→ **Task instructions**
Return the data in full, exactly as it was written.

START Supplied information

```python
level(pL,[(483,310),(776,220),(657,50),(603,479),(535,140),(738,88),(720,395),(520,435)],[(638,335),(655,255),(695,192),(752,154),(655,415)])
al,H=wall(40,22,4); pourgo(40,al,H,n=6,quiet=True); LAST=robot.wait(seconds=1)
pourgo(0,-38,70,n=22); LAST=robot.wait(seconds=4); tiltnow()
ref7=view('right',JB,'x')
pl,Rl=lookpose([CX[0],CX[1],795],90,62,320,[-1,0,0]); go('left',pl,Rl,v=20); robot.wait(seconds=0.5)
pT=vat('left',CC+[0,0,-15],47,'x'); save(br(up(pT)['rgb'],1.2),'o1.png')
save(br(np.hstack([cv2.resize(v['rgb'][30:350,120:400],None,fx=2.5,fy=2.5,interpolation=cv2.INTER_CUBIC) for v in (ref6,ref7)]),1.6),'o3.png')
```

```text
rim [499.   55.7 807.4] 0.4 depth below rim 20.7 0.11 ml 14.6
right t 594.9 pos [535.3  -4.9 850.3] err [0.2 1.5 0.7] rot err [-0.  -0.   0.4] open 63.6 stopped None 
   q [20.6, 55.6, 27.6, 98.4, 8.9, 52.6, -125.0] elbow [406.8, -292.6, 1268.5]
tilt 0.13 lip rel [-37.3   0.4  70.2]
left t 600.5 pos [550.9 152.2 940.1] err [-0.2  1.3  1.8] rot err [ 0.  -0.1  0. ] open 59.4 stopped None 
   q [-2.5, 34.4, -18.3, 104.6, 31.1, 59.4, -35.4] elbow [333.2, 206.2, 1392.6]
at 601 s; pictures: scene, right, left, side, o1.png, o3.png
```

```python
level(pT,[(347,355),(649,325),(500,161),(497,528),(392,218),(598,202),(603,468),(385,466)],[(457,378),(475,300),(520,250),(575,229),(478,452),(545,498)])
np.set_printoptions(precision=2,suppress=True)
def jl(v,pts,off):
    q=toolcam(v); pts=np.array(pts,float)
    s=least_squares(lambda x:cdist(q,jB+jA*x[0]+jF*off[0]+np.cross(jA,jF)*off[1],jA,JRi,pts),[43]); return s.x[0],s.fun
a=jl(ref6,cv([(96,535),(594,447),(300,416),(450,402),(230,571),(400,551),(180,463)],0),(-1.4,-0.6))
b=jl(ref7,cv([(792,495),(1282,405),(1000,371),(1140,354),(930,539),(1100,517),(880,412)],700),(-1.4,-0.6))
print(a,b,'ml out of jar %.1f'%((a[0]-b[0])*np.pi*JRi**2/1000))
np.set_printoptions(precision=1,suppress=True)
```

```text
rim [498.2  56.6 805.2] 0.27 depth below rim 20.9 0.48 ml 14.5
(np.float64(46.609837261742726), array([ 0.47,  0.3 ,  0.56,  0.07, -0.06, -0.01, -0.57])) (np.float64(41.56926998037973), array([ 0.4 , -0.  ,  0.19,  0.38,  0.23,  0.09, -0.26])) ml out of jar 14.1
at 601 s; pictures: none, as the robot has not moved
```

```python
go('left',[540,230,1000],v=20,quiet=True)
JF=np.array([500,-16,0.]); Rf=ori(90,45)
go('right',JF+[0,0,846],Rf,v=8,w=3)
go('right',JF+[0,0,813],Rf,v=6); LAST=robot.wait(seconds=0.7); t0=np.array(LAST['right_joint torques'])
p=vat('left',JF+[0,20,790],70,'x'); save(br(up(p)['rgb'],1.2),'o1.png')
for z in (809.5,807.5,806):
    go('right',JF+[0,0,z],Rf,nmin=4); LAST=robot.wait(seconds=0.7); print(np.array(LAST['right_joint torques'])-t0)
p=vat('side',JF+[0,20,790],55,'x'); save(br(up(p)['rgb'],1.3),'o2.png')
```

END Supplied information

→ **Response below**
```python
level(pL,[(483,310),(776,220),(657,50),(603,479),(535,140),(738,88),(720,395),(520,435)],[(638,335),(655,255),(695,192),(752,154),(655,415)])
al,H=wall(40,22,4); pourgo(40,al,H,n=6,quiet=True); LAST=robot.wait(seconds=1)
pourgo(0,-38,70,n=22); LAST=robot.wait(seconds=4); tiltnow()
ref7=view('right',JB,'x')
pl,Rl=lookpose([CX[0],CX[1],795],90,62,320,[-1,0,0]); go('left',pl,Rl,v=20); robot.wait(seconds=0.5)
pT=vat('left',CC+[0,0,-15],47,'x'); save(br(up(pT)['rgb'],1.2),'o1.png')
save(br(np.hstack([cv2.resize(v['rgb'][30:350,120:400],None,fx=2.5,fy=2.5,interpolation=cv2.INTER_CUBIC) for v in (ref6,ref7)]),1.6),'o3.png')
```

```text
rim [499.   55.7 807.4] 0.4 depth below rim 20.7 0.11 ml 14.6
right t 594.9 pos [535.3  -4.9 850.3] err [0.2 1.5 0.7] rot err [-0.  -0.   0.4] open 63.6 stopped None 
   q [20.6, 55.6, 27.6, 98.4, 8.9, 52.6, -125.0] elbow [406.8, -292.6, 1268.5]
tilt 0.13 lip rel [-37.3   0.4  70.2]
left t 600.5 pos [550.9 152.2 940.1] err [-0.2  1.3  1.8] rot err [ 0.  -0.1  0. ] open 59.4 stopped None 
   q [-2.5, 34.4, -18.3, 104.6, 31.1, 59.4, -35.4] elbow [333.2, 206.2, 1392.6]
at 601 s; pictures: scene, right, left, side, o1.png, o3.png
```

```python
level(pT,[(347,355),(649,325),(500,161),(497,528),(392,218),(598,202),(603,468),(385,466)],[(457,378),(475,300),(520,250),(575,229),(478,452),(545,498)])
np.set_printoptions(precision=2,suppress=True)
def jl(v,pts,off):
    q=toolcam(v); pts=np.array(pts,float)
    s=least_squares(lambda x:cdist(q,jB+jA*x[0]+jF*off[0]+np.cross(jA,jF)*off[1],jA,JRi,pts),[43]); return s.x[0],s.fun
a=jl(ref6,cv([(96,535),(594,447),(300,416),(450,402),(230,571),(400,551),(180,463)],0),(-1.4,-0.6))
b=jl(ref7,cv([(792,495),(1282,405),(1000,371),(1140,354),(930,539),(1100,517),(880,412)],700),(-1.4,-0.6))
print(a,b,'ml out of jar %.1f'%((a[0]-b[0])*np.pi*JRi**2/1000))
np.set_printoptions(precision=1,suppress=True)
```

```text
rim [498.2  56.6 805.2] 0.27 depth below rim 20.9 0.48 ml 14.5
(np.float64(46.609837261742726), array([ 0.47,  0.3 ,  0.56,  0.07, -0.06, -0.01, -0.57])) (np.float64(41.56926998037973), array([ 0.4 , -0.  ,  0.19,  0.38,  0.23,  0.09, -0.26])) ml out of jar 14.1
at 601 s; pictures: none, as the robot has not moved
```

```python
go('left',[540,230,1000],v=20,quiet=True)
JF=np.array([500,-16,0.]); Rf=ori(90,45)
go('right',JF+[0,0,846],Rf,v=8,w=3)
go('right',JF+[0,0,813],Rf,v=6); LAST=robot.wait(seconds=0.7); t0=np.array(LAST['right_joint torques'])
p=vat('left',JF+[0,20,790],70,'x'); save(br(up(p)['rgb'],1.2),'o1.png')
for z in (809.5,807.5,806):
    go('right',JF+[0,0,z],Rf,nmin=4); LAST=robot.wait(seconds=0.7); print(np.array(LAST['right_joint torques'])-t0)
p=vat('side',JF+[0,20,790],55,'x'); save(br(up(p)['rgb'],1.3),'o2.png')
```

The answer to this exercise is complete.